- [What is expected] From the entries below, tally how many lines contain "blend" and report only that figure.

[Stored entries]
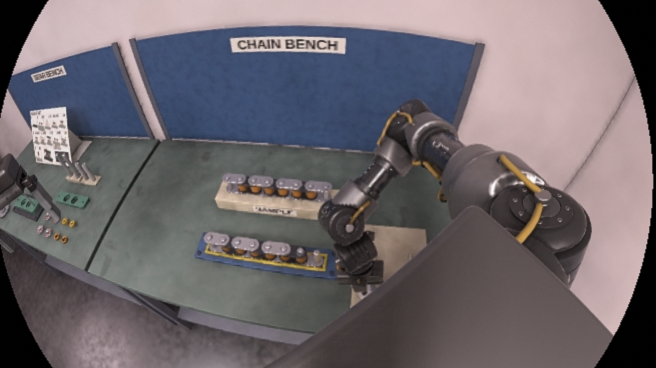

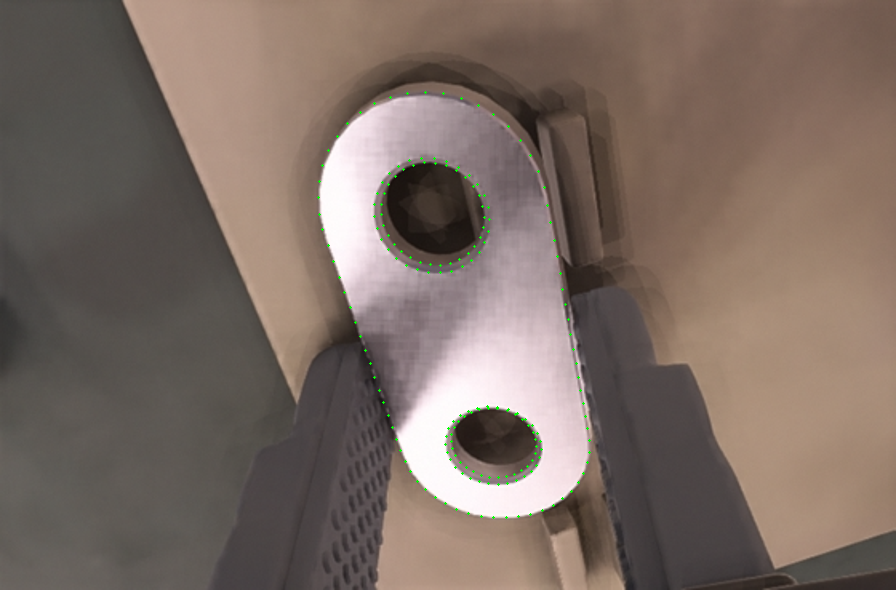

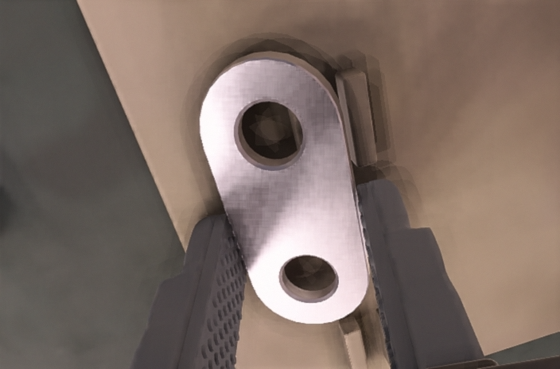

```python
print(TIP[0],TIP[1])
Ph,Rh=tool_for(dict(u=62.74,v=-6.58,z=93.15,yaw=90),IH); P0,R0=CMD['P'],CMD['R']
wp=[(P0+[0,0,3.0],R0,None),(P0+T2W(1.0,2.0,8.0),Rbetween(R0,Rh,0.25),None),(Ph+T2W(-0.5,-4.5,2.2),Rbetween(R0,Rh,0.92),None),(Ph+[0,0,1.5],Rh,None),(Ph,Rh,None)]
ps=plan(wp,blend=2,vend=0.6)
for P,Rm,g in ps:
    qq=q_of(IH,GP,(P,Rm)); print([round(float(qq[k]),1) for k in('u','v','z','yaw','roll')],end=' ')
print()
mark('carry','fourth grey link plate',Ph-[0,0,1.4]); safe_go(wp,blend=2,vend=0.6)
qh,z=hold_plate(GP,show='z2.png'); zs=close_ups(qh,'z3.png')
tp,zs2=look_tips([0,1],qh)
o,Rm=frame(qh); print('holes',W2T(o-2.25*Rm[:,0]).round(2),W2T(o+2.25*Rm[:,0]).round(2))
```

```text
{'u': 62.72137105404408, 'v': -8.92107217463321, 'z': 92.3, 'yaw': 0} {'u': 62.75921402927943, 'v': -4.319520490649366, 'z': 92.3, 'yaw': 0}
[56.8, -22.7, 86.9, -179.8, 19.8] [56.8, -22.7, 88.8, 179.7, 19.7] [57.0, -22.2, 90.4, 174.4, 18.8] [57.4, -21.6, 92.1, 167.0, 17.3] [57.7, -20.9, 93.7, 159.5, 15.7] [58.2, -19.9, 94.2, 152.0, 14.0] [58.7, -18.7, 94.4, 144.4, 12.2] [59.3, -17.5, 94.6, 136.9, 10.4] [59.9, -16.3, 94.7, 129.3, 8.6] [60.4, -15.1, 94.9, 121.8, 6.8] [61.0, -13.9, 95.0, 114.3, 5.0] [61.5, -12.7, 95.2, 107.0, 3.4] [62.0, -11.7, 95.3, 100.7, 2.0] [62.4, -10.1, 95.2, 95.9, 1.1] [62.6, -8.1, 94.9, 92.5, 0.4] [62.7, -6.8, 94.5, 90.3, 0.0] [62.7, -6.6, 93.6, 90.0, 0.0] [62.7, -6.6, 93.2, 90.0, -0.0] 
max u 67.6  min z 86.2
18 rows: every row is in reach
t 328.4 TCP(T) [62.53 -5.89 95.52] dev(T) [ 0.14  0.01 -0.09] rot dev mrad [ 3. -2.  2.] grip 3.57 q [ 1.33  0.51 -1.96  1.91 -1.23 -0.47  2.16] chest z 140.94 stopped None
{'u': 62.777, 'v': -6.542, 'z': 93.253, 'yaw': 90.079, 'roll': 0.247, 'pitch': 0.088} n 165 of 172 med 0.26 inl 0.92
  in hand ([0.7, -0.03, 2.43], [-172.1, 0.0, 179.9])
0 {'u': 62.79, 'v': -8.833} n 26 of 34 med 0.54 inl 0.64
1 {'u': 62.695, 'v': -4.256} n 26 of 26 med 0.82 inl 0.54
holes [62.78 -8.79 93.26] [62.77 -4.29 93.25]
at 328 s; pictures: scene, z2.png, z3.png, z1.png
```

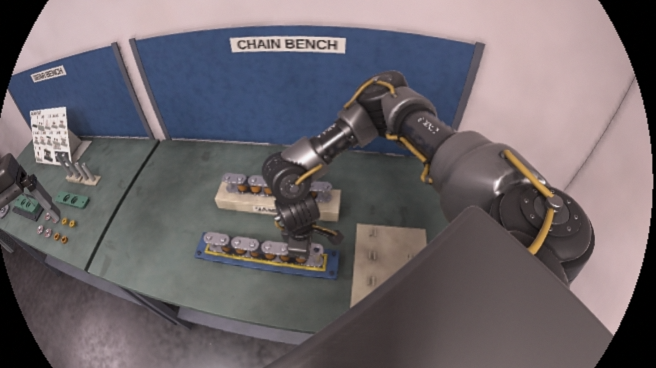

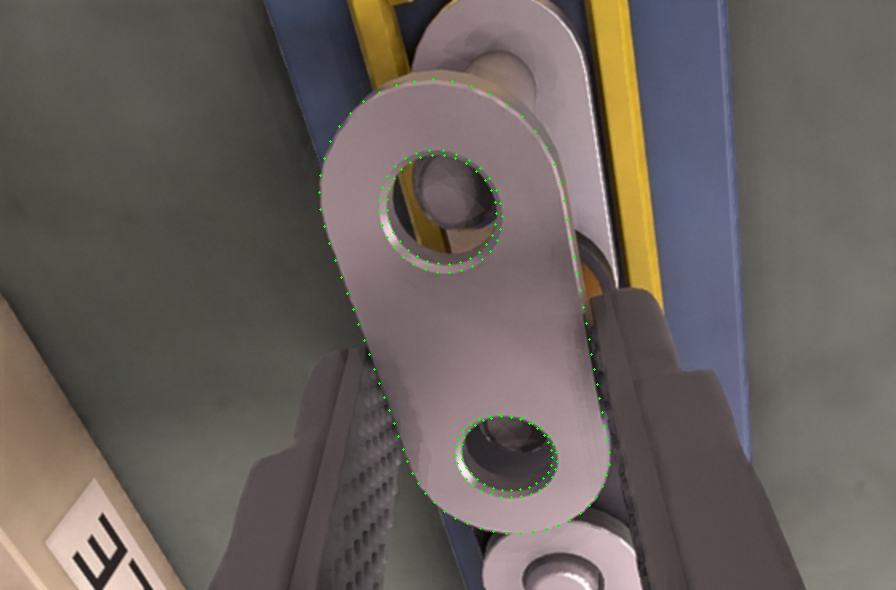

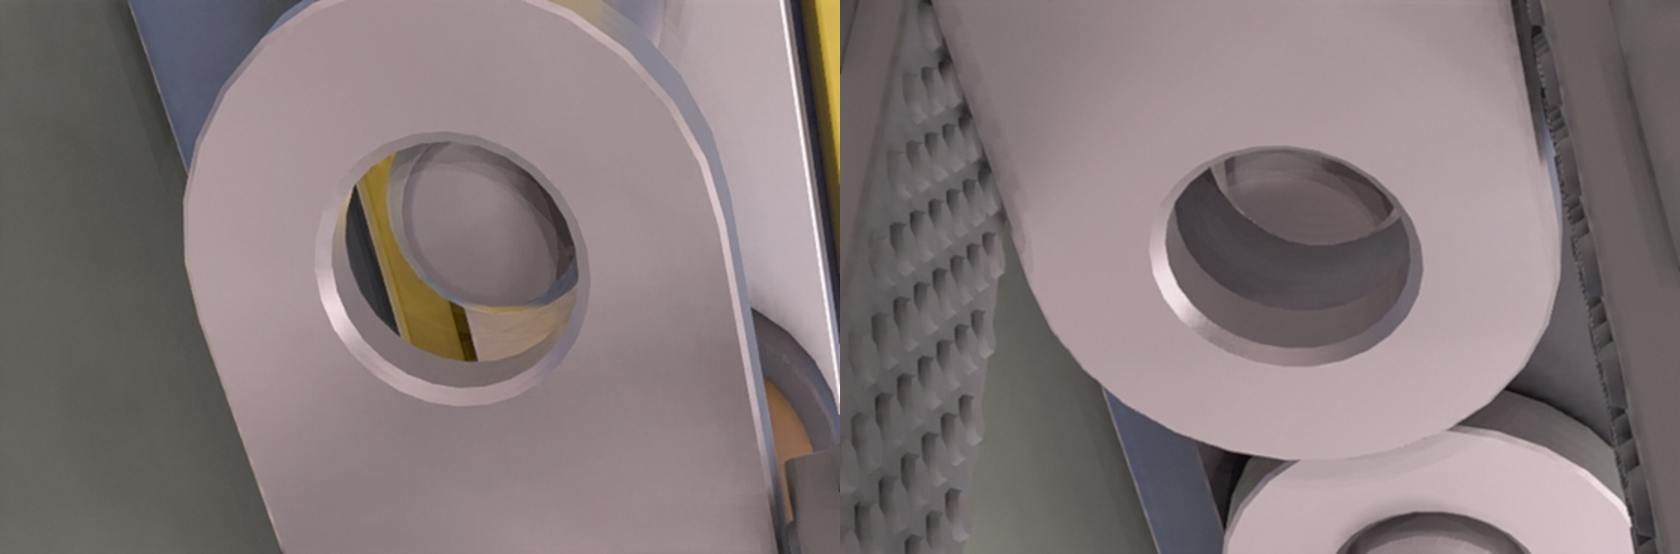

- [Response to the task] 2